The story follows the protagonist of the previous Crescent Hawks game, Jason Youngblood, as he heads to the home base of the infamous Kell Hounds mercenary organization. The Hawks are attacked en-route, crashland, and spend a good portion of the early game protecting their crashed dropship and helping the Kell Hounds repel the Kurita attack.

After repelling the attack, the Crescent Hawks go on a long series of missions to rescue Jason's father from his Kurita captors, at which they are successful. Jason is reunited with his father, who has been missing since the beginning of the Crescent Hawk's Inception.

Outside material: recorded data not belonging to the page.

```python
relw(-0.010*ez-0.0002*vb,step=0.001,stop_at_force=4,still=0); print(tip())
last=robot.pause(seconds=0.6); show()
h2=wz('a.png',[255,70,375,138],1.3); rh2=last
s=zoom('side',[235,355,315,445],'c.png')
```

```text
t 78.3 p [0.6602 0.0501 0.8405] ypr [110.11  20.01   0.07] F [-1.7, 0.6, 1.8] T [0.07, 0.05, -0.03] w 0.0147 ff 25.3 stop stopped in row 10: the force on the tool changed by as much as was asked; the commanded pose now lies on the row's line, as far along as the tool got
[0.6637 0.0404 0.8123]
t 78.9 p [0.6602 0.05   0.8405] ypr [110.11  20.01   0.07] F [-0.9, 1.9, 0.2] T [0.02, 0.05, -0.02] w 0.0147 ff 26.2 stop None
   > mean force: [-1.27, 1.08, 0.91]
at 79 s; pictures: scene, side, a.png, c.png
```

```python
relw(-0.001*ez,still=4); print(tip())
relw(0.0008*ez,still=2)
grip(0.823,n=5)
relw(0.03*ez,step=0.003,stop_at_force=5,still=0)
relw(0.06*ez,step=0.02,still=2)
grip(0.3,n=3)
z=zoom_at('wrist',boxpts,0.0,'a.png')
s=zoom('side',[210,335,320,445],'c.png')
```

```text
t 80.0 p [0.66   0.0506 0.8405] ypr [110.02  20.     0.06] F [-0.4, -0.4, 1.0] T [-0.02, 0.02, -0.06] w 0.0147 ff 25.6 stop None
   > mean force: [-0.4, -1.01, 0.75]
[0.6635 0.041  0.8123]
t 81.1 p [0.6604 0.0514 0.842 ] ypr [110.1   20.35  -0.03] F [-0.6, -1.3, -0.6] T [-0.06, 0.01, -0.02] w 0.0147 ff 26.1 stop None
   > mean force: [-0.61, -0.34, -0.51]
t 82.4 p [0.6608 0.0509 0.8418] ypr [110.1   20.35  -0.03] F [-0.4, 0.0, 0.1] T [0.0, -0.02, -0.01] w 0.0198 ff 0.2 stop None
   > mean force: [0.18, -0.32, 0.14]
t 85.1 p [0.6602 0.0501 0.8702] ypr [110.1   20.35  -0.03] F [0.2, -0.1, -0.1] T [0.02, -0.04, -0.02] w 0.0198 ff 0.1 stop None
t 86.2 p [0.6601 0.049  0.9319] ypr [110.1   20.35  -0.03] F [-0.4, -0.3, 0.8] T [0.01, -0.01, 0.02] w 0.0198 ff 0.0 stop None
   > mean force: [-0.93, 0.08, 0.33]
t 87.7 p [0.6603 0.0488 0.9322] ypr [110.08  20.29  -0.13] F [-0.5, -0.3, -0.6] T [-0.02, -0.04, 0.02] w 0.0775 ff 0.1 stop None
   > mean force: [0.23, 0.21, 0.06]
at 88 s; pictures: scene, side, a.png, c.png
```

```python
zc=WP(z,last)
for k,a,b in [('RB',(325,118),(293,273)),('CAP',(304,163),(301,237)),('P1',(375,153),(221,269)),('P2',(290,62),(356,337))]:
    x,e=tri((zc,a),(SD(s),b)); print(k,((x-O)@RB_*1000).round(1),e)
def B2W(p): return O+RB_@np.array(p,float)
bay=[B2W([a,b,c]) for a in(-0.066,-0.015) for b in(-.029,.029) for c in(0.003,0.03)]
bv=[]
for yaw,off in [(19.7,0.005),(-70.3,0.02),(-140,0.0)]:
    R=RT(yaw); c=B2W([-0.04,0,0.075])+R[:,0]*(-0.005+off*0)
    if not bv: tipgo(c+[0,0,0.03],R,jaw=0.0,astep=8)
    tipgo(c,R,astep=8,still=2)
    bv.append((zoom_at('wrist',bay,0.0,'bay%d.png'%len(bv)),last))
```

The game then has a major timeskip to the period of the clan invasion. The Crescent Hawks join the Kell Hounds and fight alongside them in repelling the clan invasion, often alongside their former Kurita enemies. The Crescent Hawks, Kell Hounds, and Kurita forces are successful in defending the Kurita capital, and the game ends with the Hawks earning the respect of their new Kurita allies.

Notably, there is also a story crossover between the Crescent Hawks and the original Mechwarrior game. In a short one-shot mission, The Crescent Hawks attempt to save the Blazing Aces, the mercenary group from the original Mechwarrior game, from a Clan attack. They are unsuccessful at saving the main character from Mechwarrior, Gideon Vandenburg, who dies during the attack. However, Gideon has secretly hidden most of the Ace's mechs from the clan, and the Blazing Aces survive despite their leader's death.


The game was reviewed in 1991 in Dragon #167 by Hartley, Patricia, and Kirk Lesser in "The Role of Computers" column. The reviewers gave the game 4 out of 5 stars.[1]